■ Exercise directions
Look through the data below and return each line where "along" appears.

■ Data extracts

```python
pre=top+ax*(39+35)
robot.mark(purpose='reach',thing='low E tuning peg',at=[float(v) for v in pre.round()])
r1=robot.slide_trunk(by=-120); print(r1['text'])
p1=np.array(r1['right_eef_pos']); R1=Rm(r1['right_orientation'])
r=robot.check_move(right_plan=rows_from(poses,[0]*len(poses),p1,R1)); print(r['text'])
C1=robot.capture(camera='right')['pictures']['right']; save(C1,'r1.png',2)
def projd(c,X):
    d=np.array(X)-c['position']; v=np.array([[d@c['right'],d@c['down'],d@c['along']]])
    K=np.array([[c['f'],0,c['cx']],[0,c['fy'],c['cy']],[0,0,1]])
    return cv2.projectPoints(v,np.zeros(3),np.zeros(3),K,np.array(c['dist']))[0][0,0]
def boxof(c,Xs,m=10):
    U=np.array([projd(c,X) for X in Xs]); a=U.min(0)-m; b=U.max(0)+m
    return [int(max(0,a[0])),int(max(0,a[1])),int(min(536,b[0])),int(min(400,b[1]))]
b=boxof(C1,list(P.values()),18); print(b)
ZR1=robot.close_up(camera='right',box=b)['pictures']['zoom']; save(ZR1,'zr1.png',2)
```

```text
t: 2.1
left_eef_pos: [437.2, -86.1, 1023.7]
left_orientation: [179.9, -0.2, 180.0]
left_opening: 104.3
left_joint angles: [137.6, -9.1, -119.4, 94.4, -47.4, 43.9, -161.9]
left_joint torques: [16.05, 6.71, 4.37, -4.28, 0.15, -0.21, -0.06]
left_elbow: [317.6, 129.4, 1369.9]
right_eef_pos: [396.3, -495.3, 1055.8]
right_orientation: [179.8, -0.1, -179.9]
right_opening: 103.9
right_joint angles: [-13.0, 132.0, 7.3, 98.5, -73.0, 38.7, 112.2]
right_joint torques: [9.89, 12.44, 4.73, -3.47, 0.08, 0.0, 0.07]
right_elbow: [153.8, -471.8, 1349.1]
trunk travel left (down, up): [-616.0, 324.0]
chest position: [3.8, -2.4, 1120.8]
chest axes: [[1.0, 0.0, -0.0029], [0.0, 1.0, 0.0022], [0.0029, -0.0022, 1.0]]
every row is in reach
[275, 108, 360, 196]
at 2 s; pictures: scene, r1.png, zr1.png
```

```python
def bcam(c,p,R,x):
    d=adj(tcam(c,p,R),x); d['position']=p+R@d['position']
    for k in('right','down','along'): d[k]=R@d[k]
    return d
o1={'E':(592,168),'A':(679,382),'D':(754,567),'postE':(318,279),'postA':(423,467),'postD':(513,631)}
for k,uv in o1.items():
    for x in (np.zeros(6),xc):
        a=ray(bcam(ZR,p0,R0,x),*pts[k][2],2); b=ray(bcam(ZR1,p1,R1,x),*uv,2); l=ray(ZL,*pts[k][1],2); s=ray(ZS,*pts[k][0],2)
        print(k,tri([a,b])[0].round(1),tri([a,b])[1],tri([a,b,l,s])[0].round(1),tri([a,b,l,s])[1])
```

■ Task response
    d=np.array(X)-c['position']; v=np.array([[d@c['right'],d@c['down'],d@c['along']]])
    for k in('right','down','along'): d[k]=R@d[k]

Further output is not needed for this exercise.